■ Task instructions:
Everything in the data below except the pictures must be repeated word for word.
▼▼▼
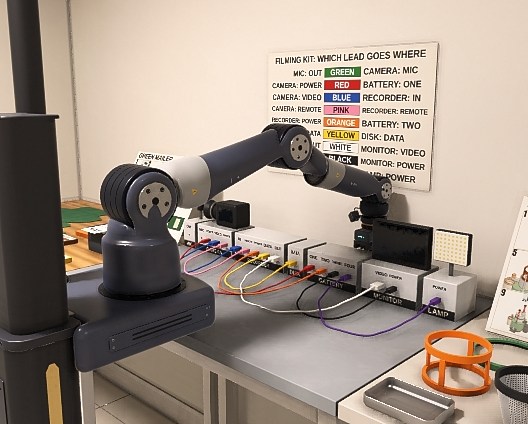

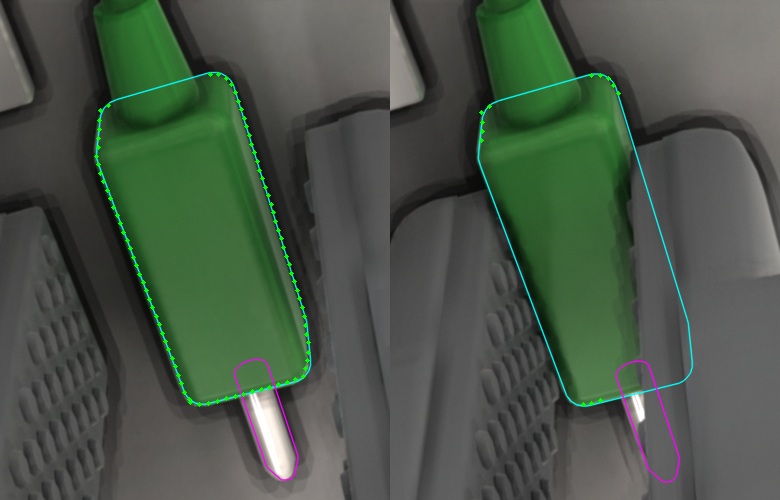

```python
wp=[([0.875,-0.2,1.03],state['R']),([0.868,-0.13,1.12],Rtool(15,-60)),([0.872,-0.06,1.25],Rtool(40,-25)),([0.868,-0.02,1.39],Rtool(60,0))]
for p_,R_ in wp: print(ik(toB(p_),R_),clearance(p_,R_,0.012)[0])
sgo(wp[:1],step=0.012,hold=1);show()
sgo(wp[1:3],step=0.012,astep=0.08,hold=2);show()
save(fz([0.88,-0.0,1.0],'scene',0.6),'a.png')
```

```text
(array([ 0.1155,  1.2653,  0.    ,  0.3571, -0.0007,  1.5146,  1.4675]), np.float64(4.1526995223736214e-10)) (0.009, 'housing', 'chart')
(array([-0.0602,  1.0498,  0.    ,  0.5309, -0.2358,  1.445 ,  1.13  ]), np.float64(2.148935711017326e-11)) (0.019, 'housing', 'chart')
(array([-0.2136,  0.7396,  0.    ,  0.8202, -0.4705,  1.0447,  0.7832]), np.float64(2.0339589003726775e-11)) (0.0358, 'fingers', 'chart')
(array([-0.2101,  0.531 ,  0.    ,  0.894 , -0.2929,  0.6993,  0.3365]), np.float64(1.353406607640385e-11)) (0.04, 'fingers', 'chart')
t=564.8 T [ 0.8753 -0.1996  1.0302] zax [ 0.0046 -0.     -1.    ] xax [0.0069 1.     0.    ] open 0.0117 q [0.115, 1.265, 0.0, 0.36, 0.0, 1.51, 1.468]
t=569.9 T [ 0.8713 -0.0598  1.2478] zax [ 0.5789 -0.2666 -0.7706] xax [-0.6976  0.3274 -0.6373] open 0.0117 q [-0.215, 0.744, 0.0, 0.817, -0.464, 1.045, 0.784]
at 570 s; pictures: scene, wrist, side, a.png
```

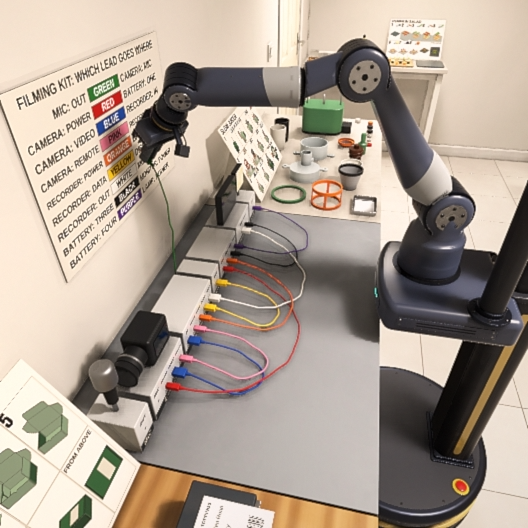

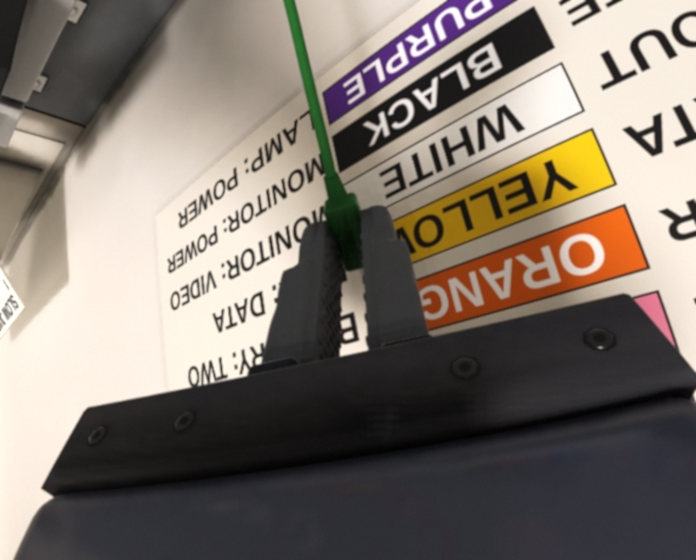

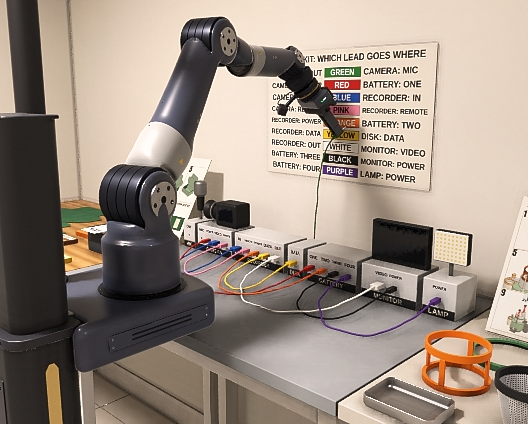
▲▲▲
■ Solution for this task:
```python
wp=[([0.875,-0.2,1.03],state['R']),([0.868,-0.13,1.12],Rtool(15,-60)),([0.872,-0.06,1.25],Rtool(40,-25)),([0.868,-0.02,1.39],Rtool(60,0))]
for p_,R_ in wp: print(ik(toB(p_),R_),clearance(p_,R_,0.012)[0])
sgo(wp[:1],step=0.012,hold=1);show()
sgo(wp[1:3],step=0.012,astep=0.08,hold=2);show()
save(fz([0.88,-0.0,1.0],'scene',0.6),'a.png')
```

```text
(array([ 0.1155,  1.2653,  0.    ,  0.3571, -0.0007,  1.5146,  1.4675]), np.float64(4.1526995223736214e-10)) (0.009, 'housing', 'chart')
(array([-0.0602,  1.0498,  0.    ,  0.5309, -0.2358,  1.445 ,  1.13  ]), np.float64(2.148935711017326e-11)) (0.019, 'housing', 'chart')
(array([-0.2136,  0.7396,  0.    ,  0.8202, -0.4705,  1.0447,  0.7832]), np.float64(2.0339589003726775e-11)) (0.0358, 'fingers', 'chart')
(array([-0.2101,  0.531 ,  0.    ,  0.894 , -0.2929,  0.6993,  0.3365]), np.float64(1.353406607640385e-11)) (0.04, 'fingers', 'chart')
t=564.8 T [ 0.8753 -0.1996  1.0302] zax [ 0.0046 -0.     -1.    ] xax [0.0069 1.     0.    ] open 0.0117 q [0.115, 1.265, 0.0, 0.36, 0.0, 1.51, 1.468]
t=569.9 T [ 0.8713 -0.0598  1.2478] zax [ 0.5789 -0.2666 -0.7706] xax [-0.6976  0.3274 -0.6373] open 0.0117 q [-0.215, 0.744, 0.0, 0.817, -0.464, 1.045, 0.784]
at 570 s; pictures: scene, wrist, side, a.png
```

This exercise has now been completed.